Functional Outcomes Of An Iris-Fixated Presbyopia Correcting Phakic Iol (Artiplus)

To evaluate the safety and efficacy of an anterior chamber iris-fixated phakic multifocal IOL (Artiflex Presbyopic MF-PIOL, Ophtec, Groningen, NED in adult phakic subjects with presbyopia. It will be studied whether MF-PIOL can provide satisfactory near, intermediate, and distance vision in subjects who desire spectacle independence. 

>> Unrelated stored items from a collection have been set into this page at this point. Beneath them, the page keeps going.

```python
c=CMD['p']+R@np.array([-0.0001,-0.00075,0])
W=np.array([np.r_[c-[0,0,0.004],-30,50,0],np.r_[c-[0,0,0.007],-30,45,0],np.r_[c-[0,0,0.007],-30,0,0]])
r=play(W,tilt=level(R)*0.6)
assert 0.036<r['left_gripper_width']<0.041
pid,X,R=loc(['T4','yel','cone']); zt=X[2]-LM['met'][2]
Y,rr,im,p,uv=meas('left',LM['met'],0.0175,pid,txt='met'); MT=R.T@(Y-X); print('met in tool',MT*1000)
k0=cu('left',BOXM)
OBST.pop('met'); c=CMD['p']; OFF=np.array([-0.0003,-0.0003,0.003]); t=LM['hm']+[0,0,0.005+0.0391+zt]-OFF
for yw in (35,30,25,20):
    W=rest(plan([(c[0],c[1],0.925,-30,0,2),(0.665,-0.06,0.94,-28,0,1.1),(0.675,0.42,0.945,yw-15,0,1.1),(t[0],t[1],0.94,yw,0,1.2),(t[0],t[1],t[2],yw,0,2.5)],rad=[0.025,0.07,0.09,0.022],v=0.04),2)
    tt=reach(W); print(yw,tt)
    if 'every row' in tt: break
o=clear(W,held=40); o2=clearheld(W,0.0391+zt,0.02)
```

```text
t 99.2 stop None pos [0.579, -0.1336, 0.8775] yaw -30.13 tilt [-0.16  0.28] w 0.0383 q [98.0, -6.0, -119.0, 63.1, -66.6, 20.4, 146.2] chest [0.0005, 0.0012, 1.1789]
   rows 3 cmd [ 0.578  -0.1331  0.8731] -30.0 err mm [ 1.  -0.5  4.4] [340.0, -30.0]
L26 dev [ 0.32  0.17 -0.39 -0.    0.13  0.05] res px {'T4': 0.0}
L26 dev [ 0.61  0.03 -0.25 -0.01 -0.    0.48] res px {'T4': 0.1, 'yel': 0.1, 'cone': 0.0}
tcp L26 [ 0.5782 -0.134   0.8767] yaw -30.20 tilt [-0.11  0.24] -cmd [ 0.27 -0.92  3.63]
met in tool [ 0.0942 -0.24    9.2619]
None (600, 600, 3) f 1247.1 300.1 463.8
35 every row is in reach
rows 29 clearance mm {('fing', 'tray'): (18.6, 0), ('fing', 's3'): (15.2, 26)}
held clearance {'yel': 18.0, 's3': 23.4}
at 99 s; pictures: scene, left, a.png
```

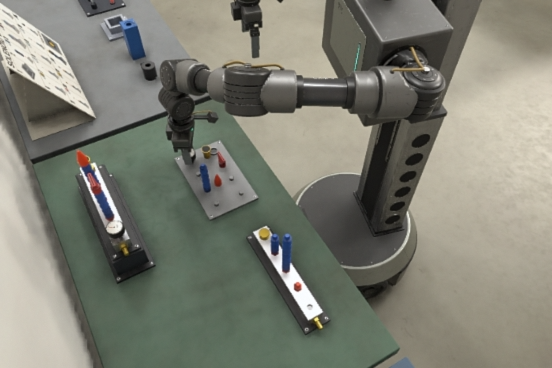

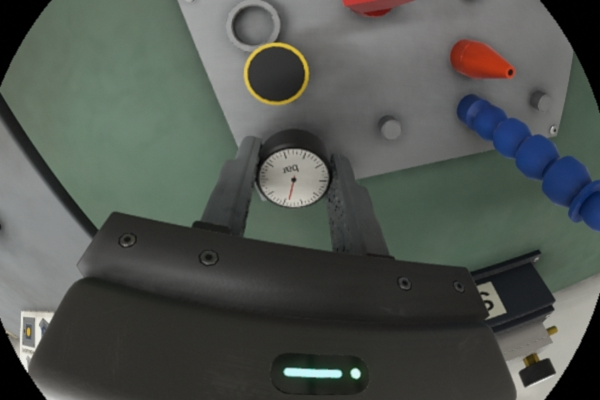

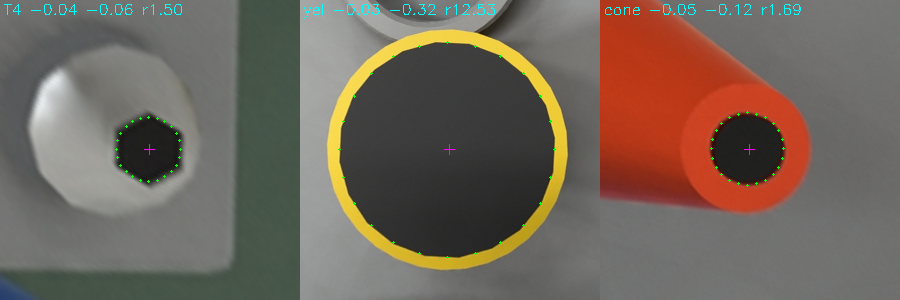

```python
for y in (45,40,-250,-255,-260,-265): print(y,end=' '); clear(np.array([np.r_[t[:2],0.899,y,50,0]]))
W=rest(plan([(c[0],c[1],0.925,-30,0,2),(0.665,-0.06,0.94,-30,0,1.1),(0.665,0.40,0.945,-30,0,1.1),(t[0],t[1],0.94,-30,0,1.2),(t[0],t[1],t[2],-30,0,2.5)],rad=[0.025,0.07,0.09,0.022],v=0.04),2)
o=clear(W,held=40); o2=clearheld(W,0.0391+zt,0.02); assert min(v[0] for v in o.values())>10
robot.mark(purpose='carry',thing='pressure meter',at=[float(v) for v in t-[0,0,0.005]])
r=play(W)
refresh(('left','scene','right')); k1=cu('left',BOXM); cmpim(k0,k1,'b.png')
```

Prospective single-arm multicenter study in 9 centers in three countries

Prospective, open-label, single-arm, multicenter clinical trial. The main outcome parameters are postoperative corrected/uncorrected VA at distance, intermediate and near (LogMAR). Secondary outcome parameters are MRSE, defocus curve, ECC and IOP. Patient satisfaction and quality of vision will be measured by means of questionnaires

Thirty-two patients have been enrolled in the trial. At 6-month follow-up, the mean monocular MRSE improved from  -5.03 ± 2.41 D to -0.30 ± 0.27 D. Mean monocular UDVA improved from 1.00 ± 0.32 to 0.00 ± 0.11 LogMAR. Mean monocular CDVA remained stable (-0.02 ± 0.07 versus -0.05 ± 0.10 LogMAR). Mean monocular UNVA improved from 0.40 ± 0.43 to 0.11 ± 0.14 LogMAR. Binocular CDVA and DCNVA were respectively -0.12 ± 0.04 and 0.02 ± 0.13. IOP levels remained within normal levels, levels of dysphotopsia were relatively low for MIOL implantation. 

Our interim findings suggest great promise for ArtiPLUS with good efficacy and safety profiles as well as low rates of dysphotopsia. Given that this is an interim analysis, updated results with larger cohorts and longer follow-up data will be presented at a more advanced stage of the study.